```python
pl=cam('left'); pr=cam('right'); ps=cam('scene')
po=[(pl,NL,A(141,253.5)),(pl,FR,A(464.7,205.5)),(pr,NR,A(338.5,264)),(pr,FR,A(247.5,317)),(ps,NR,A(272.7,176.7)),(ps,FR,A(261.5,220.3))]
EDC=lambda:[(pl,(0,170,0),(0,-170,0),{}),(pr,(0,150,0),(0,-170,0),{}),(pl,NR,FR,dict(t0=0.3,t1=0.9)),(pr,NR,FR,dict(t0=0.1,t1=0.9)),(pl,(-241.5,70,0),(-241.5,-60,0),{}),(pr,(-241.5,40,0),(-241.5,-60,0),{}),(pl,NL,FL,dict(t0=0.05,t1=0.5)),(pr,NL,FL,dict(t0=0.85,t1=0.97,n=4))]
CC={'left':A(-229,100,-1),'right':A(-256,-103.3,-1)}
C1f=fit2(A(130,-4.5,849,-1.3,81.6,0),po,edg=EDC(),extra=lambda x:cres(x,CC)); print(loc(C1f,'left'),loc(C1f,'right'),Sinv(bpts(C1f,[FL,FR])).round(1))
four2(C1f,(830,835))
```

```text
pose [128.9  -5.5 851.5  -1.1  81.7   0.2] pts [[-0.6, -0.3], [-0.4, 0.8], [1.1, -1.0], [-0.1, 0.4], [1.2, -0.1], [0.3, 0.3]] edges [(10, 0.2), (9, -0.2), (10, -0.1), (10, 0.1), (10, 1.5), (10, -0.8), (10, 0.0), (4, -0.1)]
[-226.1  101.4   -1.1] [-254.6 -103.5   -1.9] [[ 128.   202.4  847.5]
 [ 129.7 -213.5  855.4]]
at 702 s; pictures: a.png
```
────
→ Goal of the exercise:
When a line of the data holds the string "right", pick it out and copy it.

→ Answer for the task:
pl=cam('left'); pr=cam('right'); ps=cam('scene')
CC={'left':A(-229,100,-1),'right':A(-256,-103.3,-1)}
C1f=fit2(A(130,-4.5,849,-1.3,81.6,0),po,edg=EDC(),extra=lambda x:cres(x,CC)); print(loc(C1f,'left'),loc(C1f,'right'),Sinv(bpts(C1f,[FL,FR])).round(1))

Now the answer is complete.